Buy in the UK | Buy in Canada

Magdalen Nabb’s protagonist Marshal Salvatore Guarnaccia, a Sicilian, is based in Florence in charge of one of the city’s small police outposts. He feels he has neither the rank not the intellect to be solving murder cases, although in Nabb’s novels he is always solving the murders that inevitably occur.

There are now at least 12 of these novels, DEATH OF A DUTCHMAN, being the second in the series now being republished. In the present novel, the marshal is trying to placate an elderly woman who is always phoning the police about some unusual occurrence where she lives. In this case as a result he discovers a murdered Dutch jeweler, who lived in the same building as the elderly woman.

The officer in charge of the case is young and inexperienced, and he relies considerably on Guarnaccia to pursue the investigation. The matter grows in importance (and complexity) as the marshal discovers information about the various individuals involved in the recent or past life of the jeweler, including among others the Dutchman’s now widowed wife, his second wife, his stepmother and her sister, and a fellow jeweler to whom the Dutchman had turned over his business. There is also a poignant note of sadness when two Italian intelligent officers become involved on the case’s periphery and are responsible for a horrendous mistake.

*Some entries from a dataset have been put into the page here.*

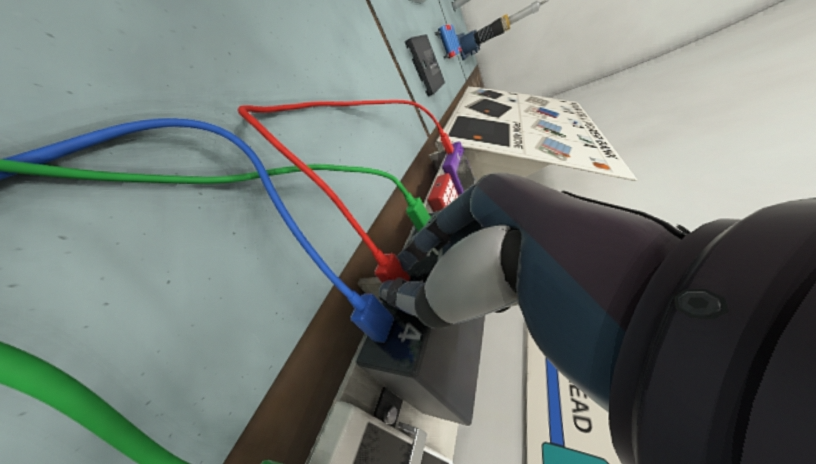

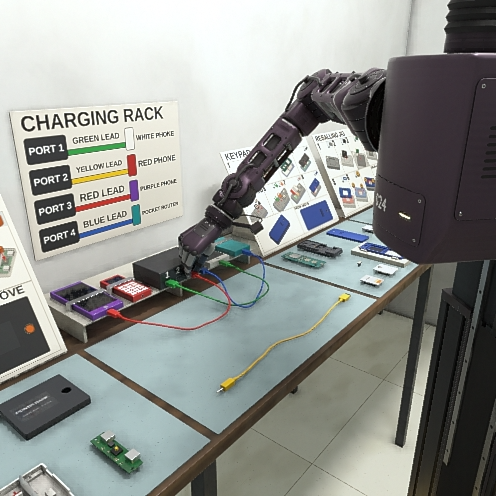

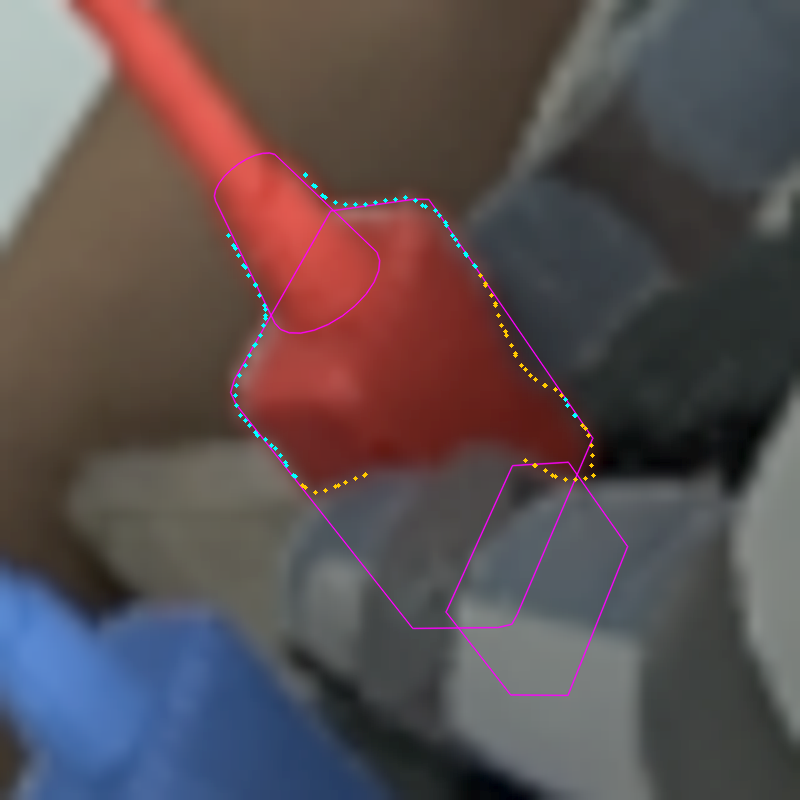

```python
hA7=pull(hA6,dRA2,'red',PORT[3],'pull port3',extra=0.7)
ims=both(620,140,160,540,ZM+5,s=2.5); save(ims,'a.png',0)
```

DEATH OF A DUTCHMAN moves at an interesting pace from what seems to be a rather insignificant non-crime to a major case of intriguing tangents. As in the other Marshal Guarnaccia stories, the action takes place in a fascinating city and leads us through the city’s districts, streets, and buildings with the kind of detail that could almost serve as a travel guide.

I find it helpful to accompany my reading of the story with a city guide book of Florence. Although I made notes as I read the novel, I might have profited more – and thus offer this advice to future readers – if I had written down in more detail the relationship between characters. As an English-language writer of mysteries set in modern Italy, Nabb takes her place among similar excellent novelists, such as Donna Leon and Iain Pears.